Brian Leiter on Freud Again

I foolishly managed to once again entangle myself in a debate with Brian Leiter. There is at least one good reason not to try to engage in a reasoned blog debate with Leiter, which is that he doesn’t believe in it:

I am sometimes presented with the following criticism: “Your rhetorical style won’t persuade anyone who doesn’t already agree with you.” That is no doubt true, but, as we’ve just remarked, it is quite rare to persuade anyone by a careful, reasoned argument–indeed, so rare, that I don’t see it as worth the effort to try to do so on a blog….

Nevertheless, since I started it, I suppose I should respond. (And at least I got a laugh out of being called an ideologue by the to-the-left-of-Noam-Chomsky Brian Leiter.)

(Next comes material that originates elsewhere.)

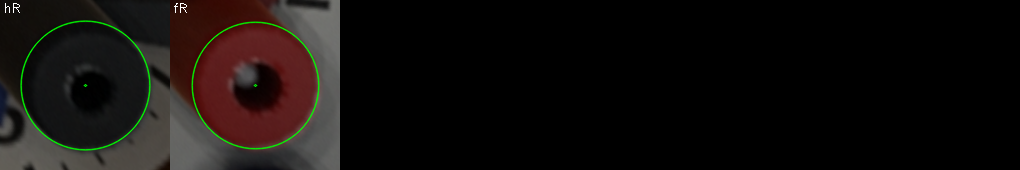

The issue at controversy is my original claim in a brief comment to this blog post on the pseudo-scientific nature of Marxism, that Freud’s “work (or at least the vast majority of it) can’t stand up to the scientific method,” to which Leiter responded that my claim is “wholly false.”

It’s rather well-established that Freud’s work generally didn’t follow the scientific method, e.g., Freud did not reach his conclusions via testing, replication, and other indicia of scientific inquiry. Moreover, Freud’s followers for decades argued that his work shouldn’t be subject to empirical testing. One could argue that Freud’s theories were still better than ones preceded it (though my understanding is that the triumph of Freudian theory extinguished some other promising lines of research), but the hostility of Freudians to scientific methodologies then retarded further progress in psychiatry for decades.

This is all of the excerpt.